A GALINHA CHORA, MAS O CLIENTE SORRI
Os carros de ovos, que vendem até 30 unidades por R$ 10, viraram uma febre e fazem a alegria de milhares de famílias diariamente nas favelas e no asfalto
O carro do ovo virou sensação no Rio, fazendo a alegria de vendedores e consumidores, como Daniel Ferreira e Vera Cerqueira. Nem mesmo o anúncio afetado e estridente atrapalha o negócio, que já sustenta famílias.
‘Corra freguesia! São 30 ovos por R$ 10! Eu disse R$ 10! Ovos graúúúúdos! A galinha chorooou, Coitada!!!”. O anúncio, feito com estardalhaço, exaustivamente, em tom de humor duvidoso, ecoa em alto-falantes, anunciando a chegada do `carro do ovo´. Um fenômeno nacional que ganhou as ruas. A espalhafatosa e estridente propaganda vem de veículos de passeio, kombis e caminhões. No Rio é uma febre, aquecida pelas redes sociais, que divulgam trajetos e espalham memes.
O inusitado comércio, como lenda urbana, gera especulações divertidas quanto à origem de tantos ovos, vendidos freneticamente nas favelas e no asfalto. Apesar de ainda não ser regulamentada — por isso não há números oficiais —, a atividade gera também ocupação e renda. É o caso do ex-bancário Daniel Ferreira, 35 anos, que descobriu “a galinha dos ovos de ouro”.
“É lucrativo, mas é preciso disposição”, atesta Daniel. Há um ano ele usa seu carro para despejar diariamente 4.690 ovos — ou 156 cartelas com 30 — nas panelas de donas de casa de cerca de 50 ruas do Rio, Niterói e São Gonçalo. Além de sustentar esposa e três filhos, Daniel se deu ao luxo de ‘contratar’ dois amigos desempregados: o professor de Português, Davi Velasco, 24, e o servente Gilcemar Vasconcelos, 44.
Assim como outros 80 revendedores (estimativa deles), todos os dias Daniel levanta às 4h e, às 6h, está na Ceasa, em Irajá, na Zona Norte. É de lá que sai boa parte dos 6,1 milhões de ovos produzidos anualmente no estado, segundo a Empresa de Assistência Técnica e Extensão Rural (Emater-Rio). Outra parte vem de São Paulo, Minas e do Sul.
FESTA DOS CONSUMIDORES
O aposentado Heraldo Ferreira, 67, não esconde que é um “baba ovo” do alimento popular mais badalado do momento e que a família faz até festival de receitas com o “coringa” da cozinha. “Ex-vilões da saúde, ovos são ricos em vitaminas do Complexo B”, justifica. “Ovos itinerantes são bem mais baratos.
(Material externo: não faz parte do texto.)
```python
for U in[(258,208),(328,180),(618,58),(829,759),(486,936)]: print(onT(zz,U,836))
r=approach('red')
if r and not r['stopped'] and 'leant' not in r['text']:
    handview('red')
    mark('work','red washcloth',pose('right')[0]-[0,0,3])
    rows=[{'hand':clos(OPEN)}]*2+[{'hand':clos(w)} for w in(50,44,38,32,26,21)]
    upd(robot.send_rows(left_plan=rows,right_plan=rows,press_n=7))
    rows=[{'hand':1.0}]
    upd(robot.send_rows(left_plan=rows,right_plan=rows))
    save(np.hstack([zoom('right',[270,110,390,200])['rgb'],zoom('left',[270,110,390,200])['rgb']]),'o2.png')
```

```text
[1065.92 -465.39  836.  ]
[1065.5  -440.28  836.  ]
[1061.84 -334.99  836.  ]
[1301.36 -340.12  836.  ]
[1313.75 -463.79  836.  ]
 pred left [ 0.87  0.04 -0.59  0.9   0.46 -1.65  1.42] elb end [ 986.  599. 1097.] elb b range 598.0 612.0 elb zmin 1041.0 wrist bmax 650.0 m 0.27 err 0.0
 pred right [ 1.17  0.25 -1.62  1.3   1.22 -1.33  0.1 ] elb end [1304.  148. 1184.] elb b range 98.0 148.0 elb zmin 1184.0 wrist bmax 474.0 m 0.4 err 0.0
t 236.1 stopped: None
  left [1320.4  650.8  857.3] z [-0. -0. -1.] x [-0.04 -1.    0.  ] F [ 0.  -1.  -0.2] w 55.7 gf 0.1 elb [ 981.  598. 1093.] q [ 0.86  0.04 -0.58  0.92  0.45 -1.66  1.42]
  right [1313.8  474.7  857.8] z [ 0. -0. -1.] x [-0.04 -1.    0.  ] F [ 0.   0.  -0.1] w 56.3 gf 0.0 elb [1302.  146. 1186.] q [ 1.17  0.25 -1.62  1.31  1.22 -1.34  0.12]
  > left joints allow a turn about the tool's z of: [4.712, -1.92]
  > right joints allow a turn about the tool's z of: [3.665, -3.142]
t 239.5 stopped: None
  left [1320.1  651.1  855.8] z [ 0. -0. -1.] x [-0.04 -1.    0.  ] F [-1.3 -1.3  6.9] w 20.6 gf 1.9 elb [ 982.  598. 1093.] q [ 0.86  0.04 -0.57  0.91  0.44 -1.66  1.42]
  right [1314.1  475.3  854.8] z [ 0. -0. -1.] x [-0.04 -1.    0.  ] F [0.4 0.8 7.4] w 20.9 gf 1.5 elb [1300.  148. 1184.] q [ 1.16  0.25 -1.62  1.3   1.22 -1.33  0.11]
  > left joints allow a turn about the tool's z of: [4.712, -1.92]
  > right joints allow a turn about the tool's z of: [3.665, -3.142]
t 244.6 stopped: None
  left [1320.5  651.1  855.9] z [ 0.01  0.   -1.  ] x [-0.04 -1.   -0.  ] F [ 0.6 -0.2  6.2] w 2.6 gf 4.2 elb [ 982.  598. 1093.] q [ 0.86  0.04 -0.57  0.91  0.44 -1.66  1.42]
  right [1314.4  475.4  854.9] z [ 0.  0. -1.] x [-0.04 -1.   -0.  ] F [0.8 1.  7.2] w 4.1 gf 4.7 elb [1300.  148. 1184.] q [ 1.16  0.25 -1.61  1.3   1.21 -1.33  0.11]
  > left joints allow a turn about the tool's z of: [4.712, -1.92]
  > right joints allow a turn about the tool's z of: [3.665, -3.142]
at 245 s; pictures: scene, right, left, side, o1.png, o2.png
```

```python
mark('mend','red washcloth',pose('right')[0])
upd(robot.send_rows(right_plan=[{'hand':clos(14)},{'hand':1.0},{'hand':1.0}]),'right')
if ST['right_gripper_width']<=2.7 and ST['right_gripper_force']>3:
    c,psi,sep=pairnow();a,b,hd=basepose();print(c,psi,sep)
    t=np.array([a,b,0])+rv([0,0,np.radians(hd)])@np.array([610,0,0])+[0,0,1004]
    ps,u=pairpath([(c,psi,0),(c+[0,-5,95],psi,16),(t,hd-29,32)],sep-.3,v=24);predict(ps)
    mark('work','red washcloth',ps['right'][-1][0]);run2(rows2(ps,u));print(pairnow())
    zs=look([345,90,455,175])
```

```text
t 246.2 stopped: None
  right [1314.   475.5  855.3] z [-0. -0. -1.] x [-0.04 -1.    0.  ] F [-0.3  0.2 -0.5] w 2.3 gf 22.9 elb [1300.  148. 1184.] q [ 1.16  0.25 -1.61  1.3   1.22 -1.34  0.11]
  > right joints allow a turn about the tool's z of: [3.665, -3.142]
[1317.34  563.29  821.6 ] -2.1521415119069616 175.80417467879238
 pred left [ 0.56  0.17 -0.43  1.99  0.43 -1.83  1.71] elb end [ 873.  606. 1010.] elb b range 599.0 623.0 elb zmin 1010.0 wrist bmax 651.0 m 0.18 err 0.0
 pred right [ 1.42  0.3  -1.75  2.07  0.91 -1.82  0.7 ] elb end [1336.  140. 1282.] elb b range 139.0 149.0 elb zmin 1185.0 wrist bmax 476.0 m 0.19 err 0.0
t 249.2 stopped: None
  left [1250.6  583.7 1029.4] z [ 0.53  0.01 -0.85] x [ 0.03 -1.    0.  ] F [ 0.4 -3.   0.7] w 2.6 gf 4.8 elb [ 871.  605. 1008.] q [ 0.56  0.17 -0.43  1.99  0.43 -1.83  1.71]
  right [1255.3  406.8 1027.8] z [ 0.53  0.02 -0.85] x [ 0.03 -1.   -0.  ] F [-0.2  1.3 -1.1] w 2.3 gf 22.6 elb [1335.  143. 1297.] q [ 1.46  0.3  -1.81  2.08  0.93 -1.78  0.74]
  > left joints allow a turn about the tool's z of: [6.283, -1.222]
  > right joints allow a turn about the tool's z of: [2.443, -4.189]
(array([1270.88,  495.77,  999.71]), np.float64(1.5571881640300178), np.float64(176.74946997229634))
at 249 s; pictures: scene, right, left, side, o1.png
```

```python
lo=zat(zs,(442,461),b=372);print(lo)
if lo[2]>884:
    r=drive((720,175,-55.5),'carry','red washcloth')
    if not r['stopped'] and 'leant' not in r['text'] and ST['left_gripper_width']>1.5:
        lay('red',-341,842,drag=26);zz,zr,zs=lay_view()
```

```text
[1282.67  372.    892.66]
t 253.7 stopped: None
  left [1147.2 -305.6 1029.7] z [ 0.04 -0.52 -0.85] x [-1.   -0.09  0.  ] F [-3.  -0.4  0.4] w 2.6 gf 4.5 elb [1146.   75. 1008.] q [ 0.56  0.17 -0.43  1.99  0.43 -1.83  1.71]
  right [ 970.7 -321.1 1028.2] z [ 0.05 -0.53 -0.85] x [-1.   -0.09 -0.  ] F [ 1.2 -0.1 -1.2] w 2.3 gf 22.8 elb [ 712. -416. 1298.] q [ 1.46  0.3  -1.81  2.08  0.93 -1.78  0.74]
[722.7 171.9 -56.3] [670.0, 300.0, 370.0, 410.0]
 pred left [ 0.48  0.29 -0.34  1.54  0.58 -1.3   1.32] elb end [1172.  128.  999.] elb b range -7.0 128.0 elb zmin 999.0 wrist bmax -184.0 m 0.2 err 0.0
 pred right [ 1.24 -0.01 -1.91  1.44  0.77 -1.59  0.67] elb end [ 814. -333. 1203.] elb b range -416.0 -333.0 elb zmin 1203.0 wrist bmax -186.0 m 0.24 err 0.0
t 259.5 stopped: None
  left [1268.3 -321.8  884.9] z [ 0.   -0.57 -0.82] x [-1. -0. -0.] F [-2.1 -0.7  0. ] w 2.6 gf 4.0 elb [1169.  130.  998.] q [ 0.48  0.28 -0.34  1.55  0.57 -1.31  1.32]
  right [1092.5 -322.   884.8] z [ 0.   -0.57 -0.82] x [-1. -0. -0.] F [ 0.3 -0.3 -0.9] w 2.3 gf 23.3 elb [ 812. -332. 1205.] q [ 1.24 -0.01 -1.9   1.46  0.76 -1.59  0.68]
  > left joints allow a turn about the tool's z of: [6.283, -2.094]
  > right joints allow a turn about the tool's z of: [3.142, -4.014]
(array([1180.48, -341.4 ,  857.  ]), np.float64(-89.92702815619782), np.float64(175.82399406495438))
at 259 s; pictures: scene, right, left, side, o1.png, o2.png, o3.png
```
No supermercado, a dúzia custa R$ 6”, diz Neiva Souza, 47. “Tem uns que vêm até com duas gemas”, brinca Vera Cerqueira, 69. Se o mundo parece que vai acabar em ovos — a ponto de deixar, inclusive, moradores da Rua Costa Rubim, em Realengo, com vontade de jogar ovo choco no carro que toca “Galinha Pintadinha” e “Galo Carijó”, de domingo a domingo, às 8h —, a tendência é o aumento da produção. “Contemplamos 400 agricultores com o Kit Caipira (R$ 4 mil para cada um comprar 60 galinhas e construir galpão e área de ciscagem). As galinhas fluminenses são mais saudáveis porque não são confinadas”, canta de galo José Henrique Moraes, gerente de Pequenos e Médios Animais da EMATER-Rio. O carro do ovo virou até sucesso na voz de cantores populares, em diversos ritmos. É o caso do clipe ‘30 Ovos Dez Reais’, de Mr San, do Rio. O divertido vídeo, com mais de 3 minutos, é um funk que fala da felicidade de quem vende e compra no carro do ovo. Já teve quase 7 mil visualizações. E do impagável forró ‘Leve e Pague 40 Ovos’, de um tal Cris Kinho, já assistido por mais de 36 mil internautas. A obra tem até efeitos especiais com uma galinha gigante.